A lens for focusing parallel light on a detection sensitive surface is provided in front of the third light intensity detector;

The beam splitter can adjust the ratio of the light intensity of the reflected light beam to the light intensity of the transmitted light beam.
The annular multi-point reflection type photoelectric gas sensor probe according to claim 5, wherein when the second light intensity detector and the reference gas chamber are integrated, the package of the second light intensity detector The cap is filled with a high-concentration gas to be measured. The incident laser light received by the second light intensity detector is modulated by the high-concentration gas to be measured, and its output signal carries information about the absorption spectrum of the gas to be measured.
The ring-shaped multi-point reflection type photoelectric gas sensor probe according to claim 5, wherein the transmitted light beam enters the ring-shaped multi-point light reflection ring through the beam exit opening, and the transmitted light beam is set at a predetermined The incident angle enters into the ring-shaped multi-point light reflection ring from the beam entrance and exit opening and is reflected multiple times by the circular mirror surface of the ring-shaped multi-point light reflection ring. The angle of incidence refers to the light reflection formed by the incident beam and the circular mirror The angle of the centerline of the ring;

The number of reflections of the incident light beam in the light reflection ring is determined by the radius of the light reflection ring and the incident angle, and the number of multi-point reflections determines the total length of the measured optical path of the light beam in the light reflection ring.
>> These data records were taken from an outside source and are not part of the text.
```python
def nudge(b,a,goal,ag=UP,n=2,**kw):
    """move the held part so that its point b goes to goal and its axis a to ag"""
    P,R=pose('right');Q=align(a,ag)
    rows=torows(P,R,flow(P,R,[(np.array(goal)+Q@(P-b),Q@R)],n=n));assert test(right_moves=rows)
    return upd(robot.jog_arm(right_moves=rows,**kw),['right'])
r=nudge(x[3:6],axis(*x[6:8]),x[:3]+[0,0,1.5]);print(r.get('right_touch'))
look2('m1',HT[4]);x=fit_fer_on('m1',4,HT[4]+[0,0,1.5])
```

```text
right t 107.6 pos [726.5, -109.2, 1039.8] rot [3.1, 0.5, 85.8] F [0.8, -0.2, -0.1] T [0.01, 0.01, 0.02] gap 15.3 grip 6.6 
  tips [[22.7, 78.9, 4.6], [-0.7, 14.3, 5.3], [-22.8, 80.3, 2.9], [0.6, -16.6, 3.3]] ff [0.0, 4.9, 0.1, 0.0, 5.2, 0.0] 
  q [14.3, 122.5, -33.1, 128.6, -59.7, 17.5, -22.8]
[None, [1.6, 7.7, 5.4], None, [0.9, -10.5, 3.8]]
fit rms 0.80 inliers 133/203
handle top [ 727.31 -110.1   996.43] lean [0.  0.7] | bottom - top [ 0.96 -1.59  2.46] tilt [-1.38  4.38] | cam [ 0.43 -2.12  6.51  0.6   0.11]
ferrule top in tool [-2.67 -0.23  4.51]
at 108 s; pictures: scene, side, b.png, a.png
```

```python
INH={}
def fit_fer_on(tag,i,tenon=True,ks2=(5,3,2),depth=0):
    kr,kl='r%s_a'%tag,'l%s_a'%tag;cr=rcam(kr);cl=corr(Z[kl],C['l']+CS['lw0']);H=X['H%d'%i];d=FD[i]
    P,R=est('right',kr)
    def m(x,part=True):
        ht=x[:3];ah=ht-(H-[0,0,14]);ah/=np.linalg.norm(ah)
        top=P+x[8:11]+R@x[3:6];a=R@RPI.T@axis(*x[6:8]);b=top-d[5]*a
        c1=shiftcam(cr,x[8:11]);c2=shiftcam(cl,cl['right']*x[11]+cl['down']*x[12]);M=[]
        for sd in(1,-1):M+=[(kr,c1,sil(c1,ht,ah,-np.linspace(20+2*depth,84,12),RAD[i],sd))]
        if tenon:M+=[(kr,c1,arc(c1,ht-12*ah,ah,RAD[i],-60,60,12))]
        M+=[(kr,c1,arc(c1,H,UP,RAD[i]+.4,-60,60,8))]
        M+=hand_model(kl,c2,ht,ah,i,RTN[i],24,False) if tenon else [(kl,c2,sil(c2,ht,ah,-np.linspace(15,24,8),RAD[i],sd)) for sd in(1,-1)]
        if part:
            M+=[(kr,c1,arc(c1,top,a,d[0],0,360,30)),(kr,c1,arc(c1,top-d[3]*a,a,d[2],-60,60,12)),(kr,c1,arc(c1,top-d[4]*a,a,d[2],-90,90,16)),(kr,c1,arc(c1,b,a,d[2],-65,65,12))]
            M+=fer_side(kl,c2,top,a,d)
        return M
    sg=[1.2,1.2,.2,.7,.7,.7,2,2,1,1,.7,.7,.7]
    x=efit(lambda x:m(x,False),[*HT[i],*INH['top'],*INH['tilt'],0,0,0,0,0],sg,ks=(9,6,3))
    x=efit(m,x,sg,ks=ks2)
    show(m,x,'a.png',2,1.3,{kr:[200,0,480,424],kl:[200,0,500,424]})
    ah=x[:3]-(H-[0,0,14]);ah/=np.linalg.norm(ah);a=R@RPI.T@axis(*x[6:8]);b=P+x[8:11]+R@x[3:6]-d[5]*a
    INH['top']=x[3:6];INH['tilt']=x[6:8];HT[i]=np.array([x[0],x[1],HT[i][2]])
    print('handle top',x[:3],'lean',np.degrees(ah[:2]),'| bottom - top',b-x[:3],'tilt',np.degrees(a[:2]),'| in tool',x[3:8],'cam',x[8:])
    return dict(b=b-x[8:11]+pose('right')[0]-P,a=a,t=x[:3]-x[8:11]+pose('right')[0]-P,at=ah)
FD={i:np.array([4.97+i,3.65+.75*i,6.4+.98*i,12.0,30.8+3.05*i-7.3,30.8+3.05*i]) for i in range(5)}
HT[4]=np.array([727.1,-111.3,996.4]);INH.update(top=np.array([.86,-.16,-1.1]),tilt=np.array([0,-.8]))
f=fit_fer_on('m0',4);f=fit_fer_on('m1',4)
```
The annular multi-point reflection type photoelectric gas sensor probe according to claim 5, wherein the laser light source is connected to its driving circuit, a first light intensity detector, a second light intensity detector, and a third light intensity The detectors are connected to their respective signal processing circuits.
A photoelectric gas detection device, comprising the annular multi-point reflection type photoelectric gas sensor probe according to any one of claims 1-9.